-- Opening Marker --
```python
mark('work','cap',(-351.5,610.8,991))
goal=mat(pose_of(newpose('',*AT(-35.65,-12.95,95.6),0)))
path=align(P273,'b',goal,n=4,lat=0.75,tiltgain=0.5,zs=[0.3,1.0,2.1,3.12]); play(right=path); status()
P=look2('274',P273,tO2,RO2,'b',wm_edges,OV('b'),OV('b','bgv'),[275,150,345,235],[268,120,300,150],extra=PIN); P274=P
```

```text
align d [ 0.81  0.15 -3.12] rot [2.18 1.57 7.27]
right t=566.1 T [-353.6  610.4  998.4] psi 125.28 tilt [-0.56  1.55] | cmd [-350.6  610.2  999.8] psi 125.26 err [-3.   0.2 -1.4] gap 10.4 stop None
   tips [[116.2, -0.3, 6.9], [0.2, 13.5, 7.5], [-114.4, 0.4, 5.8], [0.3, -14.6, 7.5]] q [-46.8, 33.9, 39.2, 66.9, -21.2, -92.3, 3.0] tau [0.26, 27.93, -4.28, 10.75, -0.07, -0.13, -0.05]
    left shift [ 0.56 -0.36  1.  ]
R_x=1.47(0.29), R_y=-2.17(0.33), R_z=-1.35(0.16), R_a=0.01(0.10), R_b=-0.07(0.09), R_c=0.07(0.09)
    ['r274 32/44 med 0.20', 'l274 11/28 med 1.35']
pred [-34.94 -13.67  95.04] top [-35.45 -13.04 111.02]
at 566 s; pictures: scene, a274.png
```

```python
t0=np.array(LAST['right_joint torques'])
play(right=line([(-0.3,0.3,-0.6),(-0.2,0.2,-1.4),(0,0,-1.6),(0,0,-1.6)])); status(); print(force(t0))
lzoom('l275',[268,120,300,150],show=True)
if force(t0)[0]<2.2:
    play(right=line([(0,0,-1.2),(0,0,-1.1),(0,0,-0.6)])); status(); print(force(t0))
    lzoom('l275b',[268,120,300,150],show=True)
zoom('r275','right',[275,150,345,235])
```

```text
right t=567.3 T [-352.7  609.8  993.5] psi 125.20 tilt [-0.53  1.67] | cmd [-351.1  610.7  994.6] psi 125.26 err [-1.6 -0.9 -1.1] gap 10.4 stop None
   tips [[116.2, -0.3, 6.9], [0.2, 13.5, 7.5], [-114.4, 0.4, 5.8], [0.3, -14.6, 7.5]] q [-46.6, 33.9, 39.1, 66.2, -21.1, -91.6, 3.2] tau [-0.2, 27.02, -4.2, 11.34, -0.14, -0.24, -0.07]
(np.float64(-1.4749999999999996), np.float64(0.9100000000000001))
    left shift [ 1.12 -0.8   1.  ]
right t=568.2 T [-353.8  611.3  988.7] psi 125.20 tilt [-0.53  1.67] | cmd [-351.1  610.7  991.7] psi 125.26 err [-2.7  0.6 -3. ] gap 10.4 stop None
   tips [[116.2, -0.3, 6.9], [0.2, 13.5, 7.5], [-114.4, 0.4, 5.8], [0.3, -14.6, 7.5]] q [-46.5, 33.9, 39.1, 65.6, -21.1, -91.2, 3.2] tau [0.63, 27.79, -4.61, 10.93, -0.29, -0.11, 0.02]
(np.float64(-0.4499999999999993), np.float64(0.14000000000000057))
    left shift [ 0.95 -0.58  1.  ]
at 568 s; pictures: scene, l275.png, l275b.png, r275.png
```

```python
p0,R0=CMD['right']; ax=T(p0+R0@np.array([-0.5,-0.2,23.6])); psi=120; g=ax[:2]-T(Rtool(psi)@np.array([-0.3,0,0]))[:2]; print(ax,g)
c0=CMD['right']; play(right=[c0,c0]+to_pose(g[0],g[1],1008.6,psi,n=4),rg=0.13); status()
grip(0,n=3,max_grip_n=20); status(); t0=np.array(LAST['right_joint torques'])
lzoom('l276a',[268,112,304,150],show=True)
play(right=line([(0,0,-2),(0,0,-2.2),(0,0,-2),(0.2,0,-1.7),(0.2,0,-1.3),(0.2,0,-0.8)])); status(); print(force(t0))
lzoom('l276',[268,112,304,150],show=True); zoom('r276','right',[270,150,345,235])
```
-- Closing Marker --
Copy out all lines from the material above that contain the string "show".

lzoom('l275',[268,120,300,150],show=True)
    lzoom('l275b',[268,120,300,150],show=True)
lzoom('l276a',[268,112,304,150],show=True)
lzoom('l276',[268,112,304,150],show=True); zoom('r276','right',[270,150,345,235])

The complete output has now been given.